3 Ketua Panitia Cabor KONI Sumsel Penuhi Panggilan Penyidik, 1 Mangkir. Foto/Ist

PALEMBANG – Kasus dugaan korupsi dana hibah pada Komite Olahraga Nasional Indonesia (KONI) Provinsi Sumatera Selatan (Sumsel) masih terus berlanjut dan disidik.

Setelah sejumlah pejabat KONI Sumsel diperiksa sebagai saksi, kali ini Tim Penyidik Pidana Khusus Kejaksaan Tinggi (Kejati) Sumsel memanggil empat Ketua Panitia Cabang Olahraga KONI Sumsel untuk dimintai keterangan terkait penyidikan kasus tersebut.

Kasi Penerangan Hukum (Penkum) Kejati Sumsel, Vanny Yulia Eka Sari mengatakan, penyidik Pidsus Kejati Sumsel telah memanggil empat orang Ketua Panitia Cabor sebagai saksi untuk dimintai keterangan di hadapan penyidik.

“Dari empat orang yang dipanggil, hanya tiga saksi yang mengkonfirmasi untuk hadir memenuhi panggilan penyidik Pidsus Kejati Sumsel,” ujar Vanny, Selasa (30/5/23).

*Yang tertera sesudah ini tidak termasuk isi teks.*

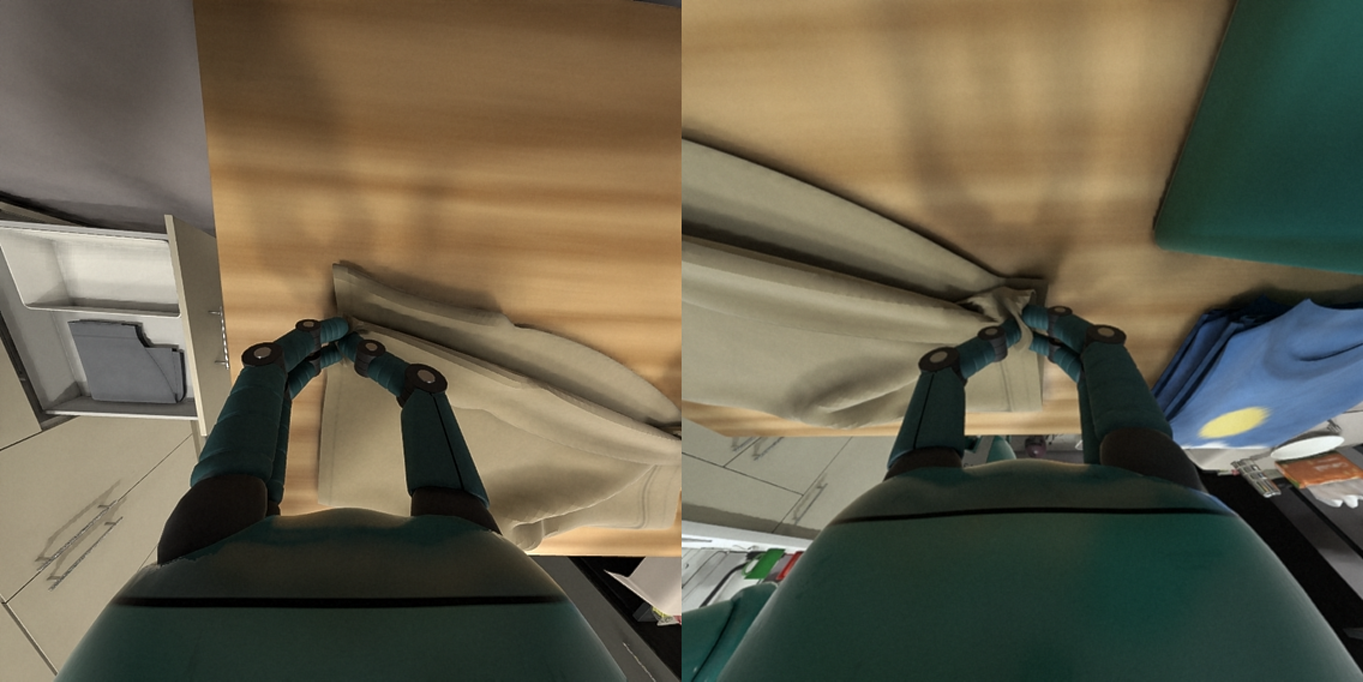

Dijelaskan Vanny, ketiga saksi yang hadir memenuhi panggilan Penyidik Pidsus Kejati Sumsel yakni ketua panitia cabor biliar Henny Rahayu, ketua panitia cabor woodball serta Wiratama Yudha selaku ketua panitia cabor bola tangan.

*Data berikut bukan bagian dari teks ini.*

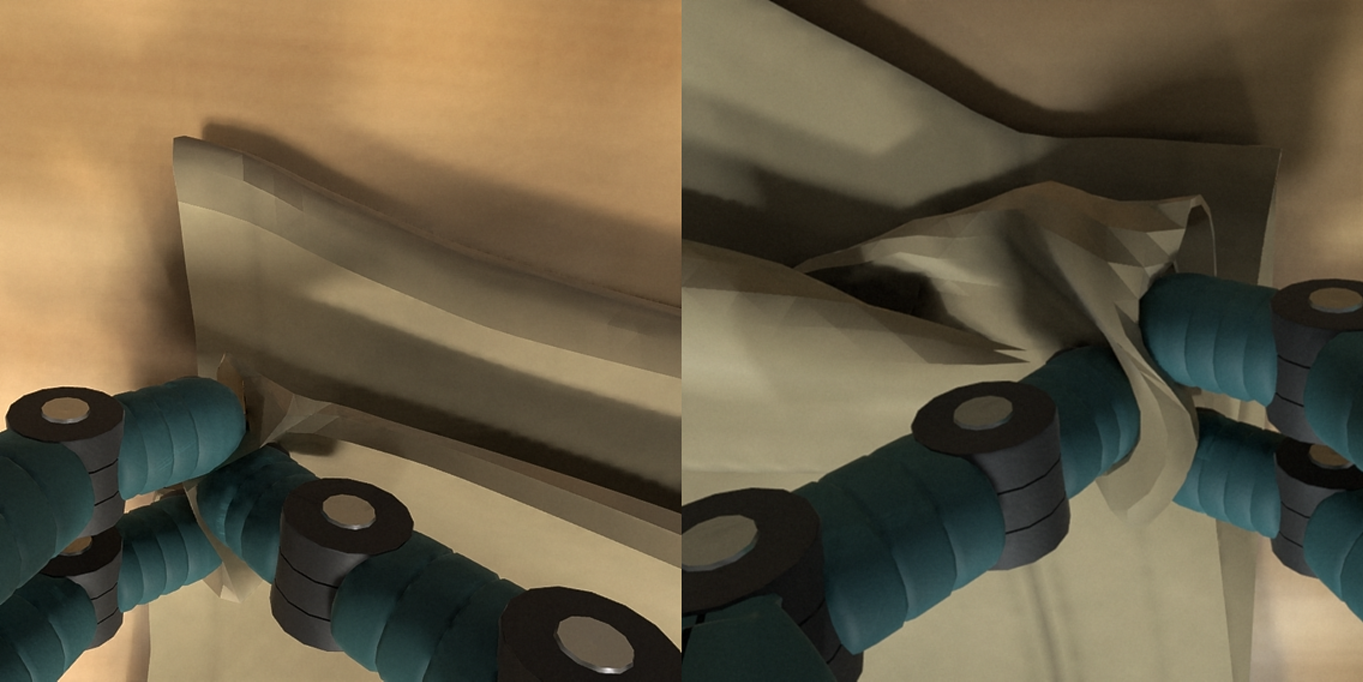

“Untuk satu nama yang batal memenuhi panggilan penyidikan yakni ketua panitia cabor panahan. Ini akan kita jadwalkan ulang untuk pemanggilan saksi,” jelasnya.

Hingga saat ini, lanjut Vanny, tim penyidik Pidsus Kejati Sumsel dalam telah memeriksa puluhan ketua panitia dari masing-masing cabor KONI Sumsel terkait kasus dana hibah.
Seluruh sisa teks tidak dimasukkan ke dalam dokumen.